Transgress the Mind is a card that you want for U/W and Marvel, and you don’t mind drawing it against B/G Delirium. Those are the top 3 decks in the format, so you definitely want these in the main deck.


Even if Marvel was the scariest deck to play against, we didn’t like Lost Legacy. It was situational and didn’t solve the Ulamog problem. Sometimes you just lose to Marvel hitting multiple threats, making it impossible to answer them all.

Pick the Brain, on the other hand, was at least a 1-for-1 that could also let you win the game on the spot.

Ob Nixilis has been an insane card against Marvel and Delirium. At some point we were playing 3 copies, but then settled on 2.

We swapped 1 Dead Weight with a Gnarlwood Dryad since you want more answers to Cultivator’s Caravan, which can be very annoying and hard to deal with.

Sideboarding Guide

R/G Marvel



Even if you board in 10 cards the matchup is heavily unfavorable, and there’s not much you can do. A quick Grim Flayer/Tireless Tracker followed by some discard spells is the way to beat them, though they are equipped to beat this plan with removal. It’s wrong for them to board out Harnessed Lightning, as some writers advise, since it’s the only way they can lose.

I’m not a fan of the second Emrakul, though some games go long, and having access to the second one might be a winning line.

I’m also not a fan of Liliana, the Last Hope, she doesn’t do much, and you might never find a good turn to play her since you have to respect the opponent and play a discard spell instead. Strasky was very high on Liliana and didn’t want to cut any—he wanted to cut Grasp of Darkness instead, which is important to deal with Tireless Tracker out of the board.




This matchup is all about Gideon.

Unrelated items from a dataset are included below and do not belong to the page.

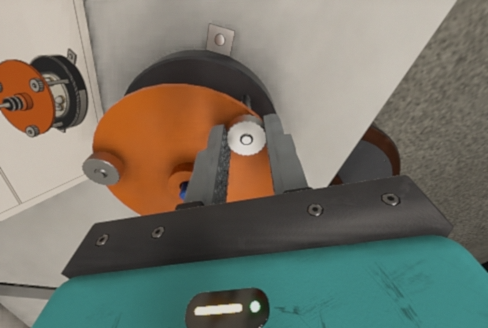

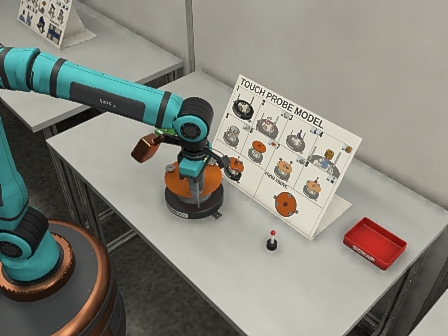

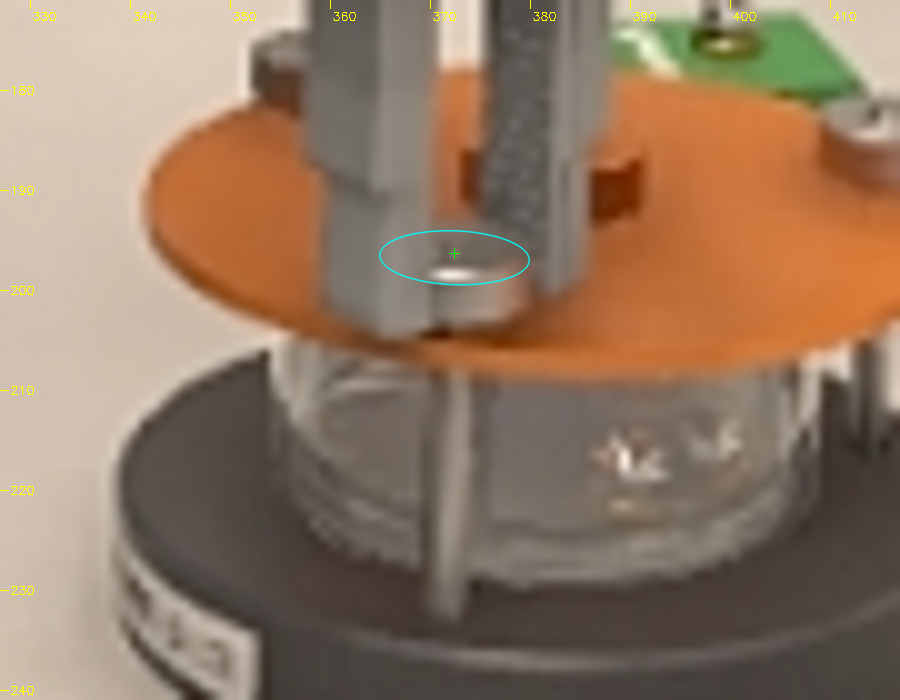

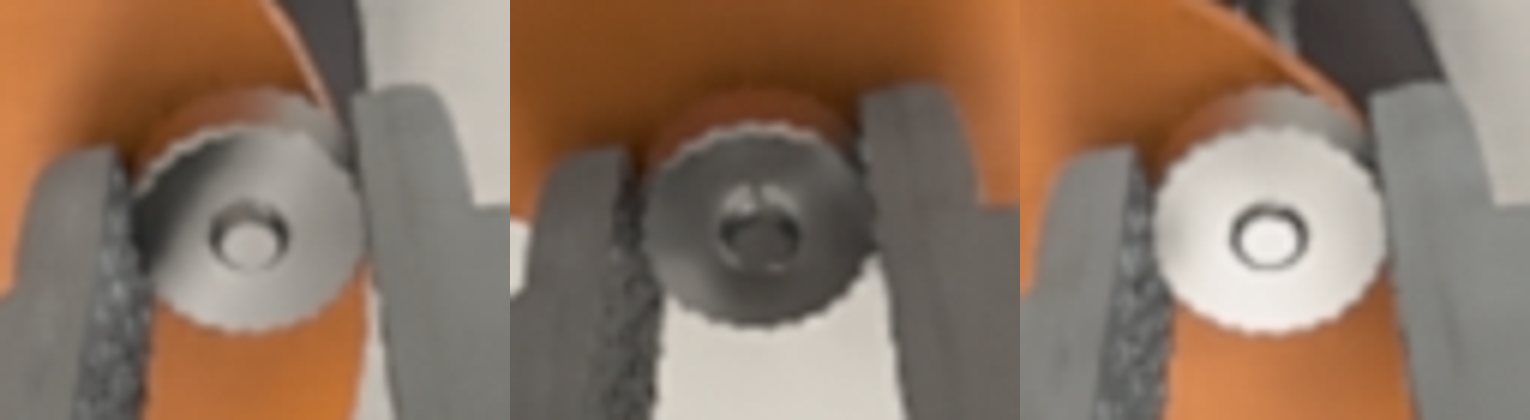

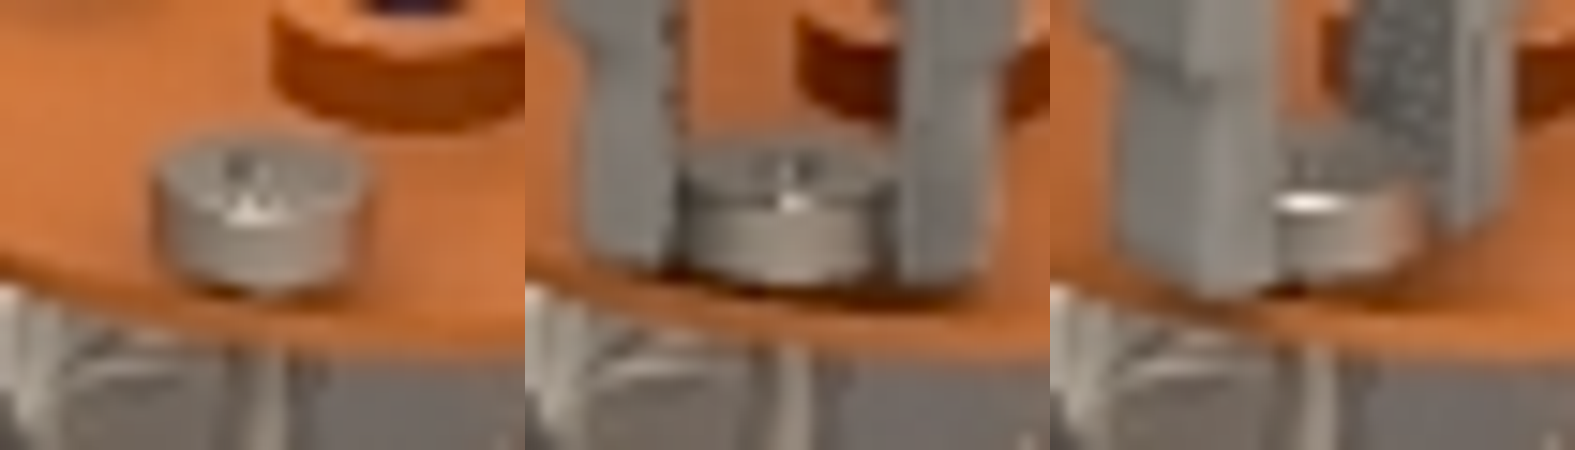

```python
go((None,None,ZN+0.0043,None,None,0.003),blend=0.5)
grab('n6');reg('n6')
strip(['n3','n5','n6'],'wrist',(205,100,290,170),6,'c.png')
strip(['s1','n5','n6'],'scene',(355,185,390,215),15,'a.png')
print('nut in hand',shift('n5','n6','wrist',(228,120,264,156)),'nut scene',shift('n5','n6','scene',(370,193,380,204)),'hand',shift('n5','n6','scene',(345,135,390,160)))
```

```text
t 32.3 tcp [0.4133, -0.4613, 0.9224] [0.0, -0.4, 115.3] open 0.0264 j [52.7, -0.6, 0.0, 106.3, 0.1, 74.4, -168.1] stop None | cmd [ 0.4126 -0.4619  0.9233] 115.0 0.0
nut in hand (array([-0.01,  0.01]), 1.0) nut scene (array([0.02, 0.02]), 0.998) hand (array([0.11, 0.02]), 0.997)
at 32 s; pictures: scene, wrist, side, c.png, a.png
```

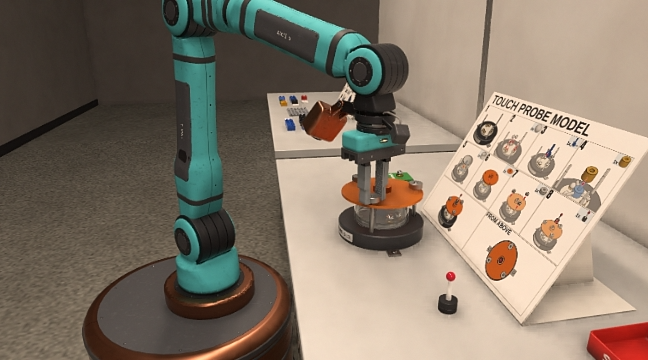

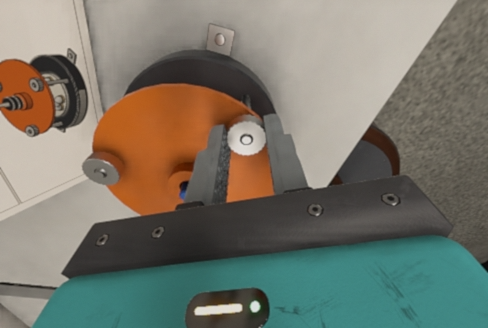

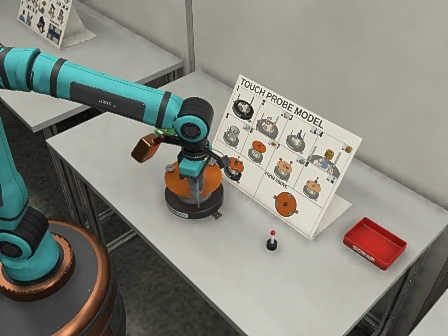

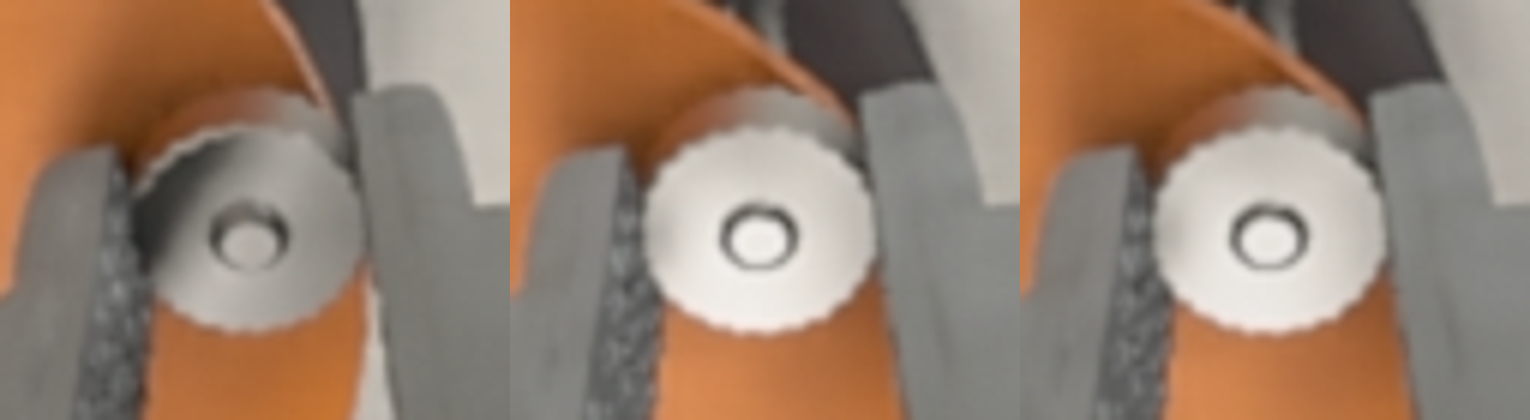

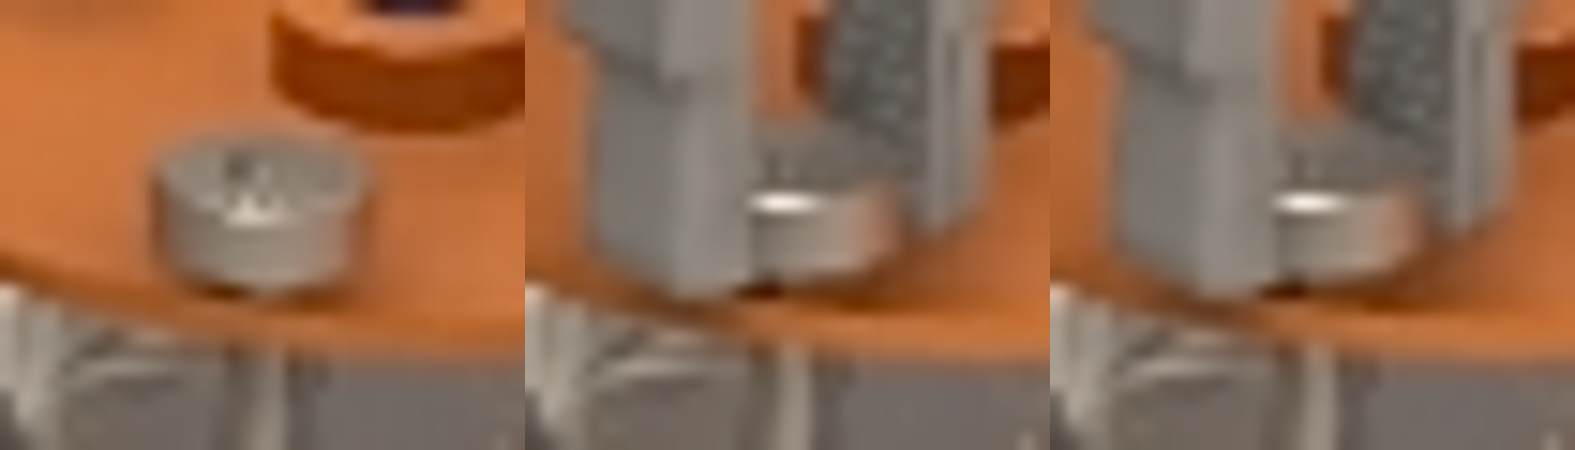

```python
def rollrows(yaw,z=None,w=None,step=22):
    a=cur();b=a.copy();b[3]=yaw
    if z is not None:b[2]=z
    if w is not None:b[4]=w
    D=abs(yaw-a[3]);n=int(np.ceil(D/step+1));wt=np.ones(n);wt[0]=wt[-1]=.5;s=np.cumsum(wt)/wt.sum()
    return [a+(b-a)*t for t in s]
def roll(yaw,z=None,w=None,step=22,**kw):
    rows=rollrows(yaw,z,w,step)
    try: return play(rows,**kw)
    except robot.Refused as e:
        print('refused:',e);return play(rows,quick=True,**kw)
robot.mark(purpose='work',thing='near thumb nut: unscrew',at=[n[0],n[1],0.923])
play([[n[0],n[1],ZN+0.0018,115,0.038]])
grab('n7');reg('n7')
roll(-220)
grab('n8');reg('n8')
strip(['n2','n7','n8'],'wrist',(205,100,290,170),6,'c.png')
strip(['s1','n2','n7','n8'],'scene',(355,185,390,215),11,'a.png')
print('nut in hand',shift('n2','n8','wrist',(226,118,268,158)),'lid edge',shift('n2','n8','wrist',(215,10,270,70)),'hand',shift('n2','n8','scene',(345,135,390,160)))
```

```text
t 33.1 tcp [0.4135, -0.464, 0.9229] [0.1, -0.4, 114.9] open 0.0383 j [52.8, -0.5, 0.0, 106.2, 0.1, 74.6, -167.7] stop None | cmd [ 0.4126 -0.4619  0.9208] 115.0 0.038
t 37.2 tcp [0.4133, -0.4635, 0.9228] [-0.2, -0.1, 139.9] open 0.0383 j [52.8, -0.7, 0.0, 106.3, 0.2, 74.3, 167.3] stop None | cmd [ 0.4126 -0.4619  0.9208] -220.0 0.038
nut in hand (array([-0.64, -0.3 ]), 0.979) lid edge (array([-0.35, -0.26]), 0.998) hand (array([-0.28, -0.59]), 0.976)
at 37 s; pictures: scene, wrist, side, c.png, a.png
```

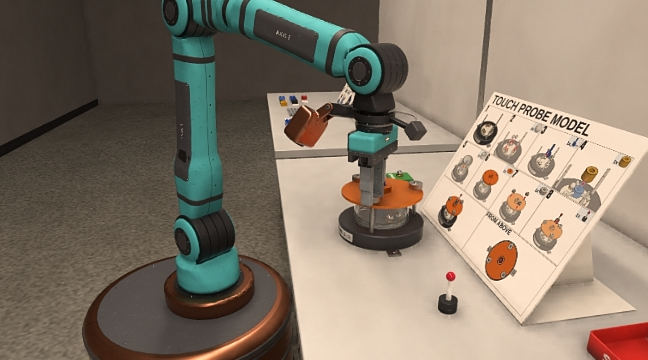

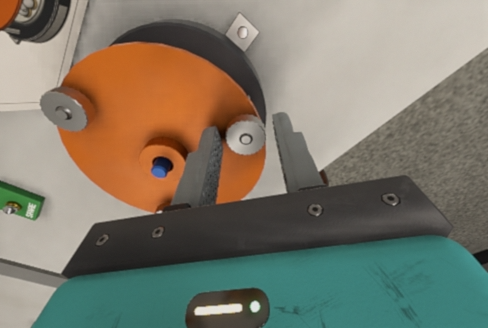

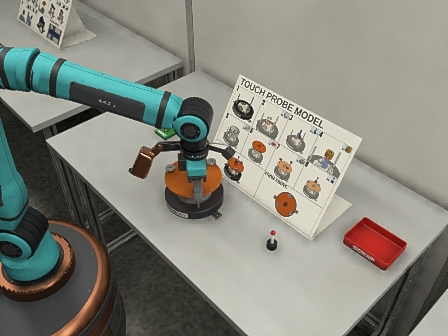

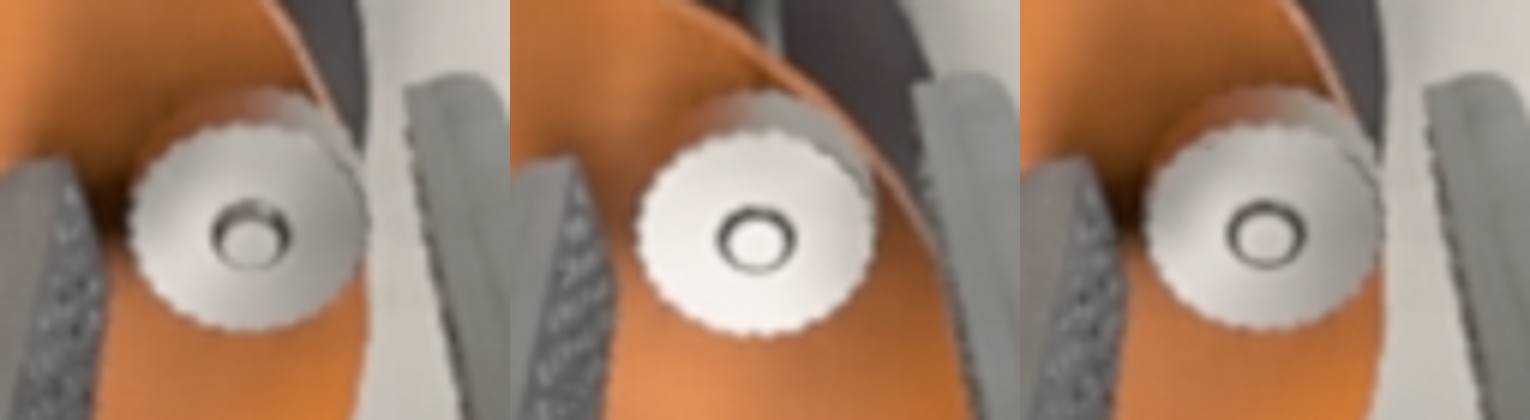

If they don’t resolve one, it’s very hard for them to win. If they do and you don’t have a clean answer, it’s game over 90% of the time. Unfortunately, sometimes To the Slaughter isn’t a clean answer, which came up a number of times.

Liliana, the Last Hope doesn’t shine since they board out Selfless Spirit, rightfully, and it doesn’t pair well against their Vehicles or flash creatures.

Strasky was boarding out Pilgrim’s Eye, which is a card that I never wanted to touch—once you side it out, Noxious Gearhulk is the only artifact left in the deck.

Be careful of Revolutionary Rebuff and try to play around it as much as possible.


On the Play



On the Draw



Paulo Vitor already wrote an extensive article about the mirror match, and it really says everything you need to know.

The difference between being on the play and on the draw is due to the fact that, on the draw, you have to react to their Grim Flayer with a removal spell right away, and that mostly everyone boards out all of their copies of Grim Flayer on the draw, so you won’t need your Grasp of Darkness on the play.

Discard spells aren’t as good as you might think, since the matchup is often very tempo-oriented post-sideboard, and those tempo losses can be lethal.

R/W, Mardu, R/B Aggro



In this matchup I board differently from Ondrej, who likes to board out all Vessels and keep the Grapples. I think hitting delirium is crucial since you rely so much on Ishkanah, Grafwidow to stabilize. Hitting delirium normally by casting removal and trading creatures and planeswalkers is also a possibility, but it’s less likely.

I also like to keep 1 Tireless Tracker and 1 Emrakul, the Promised End because once you’ve stalled the board, you need a way to win the game, or they will slowly overwhelm you with card advantage and you can’t keep up.

B/G Delirium is not the deck to play at this moment and was definitely not the deck to play last weekend. I learned that lesson the hard way, and I’ll be waiting for some new cards or some metagame shifts to bring Grim Flayer back!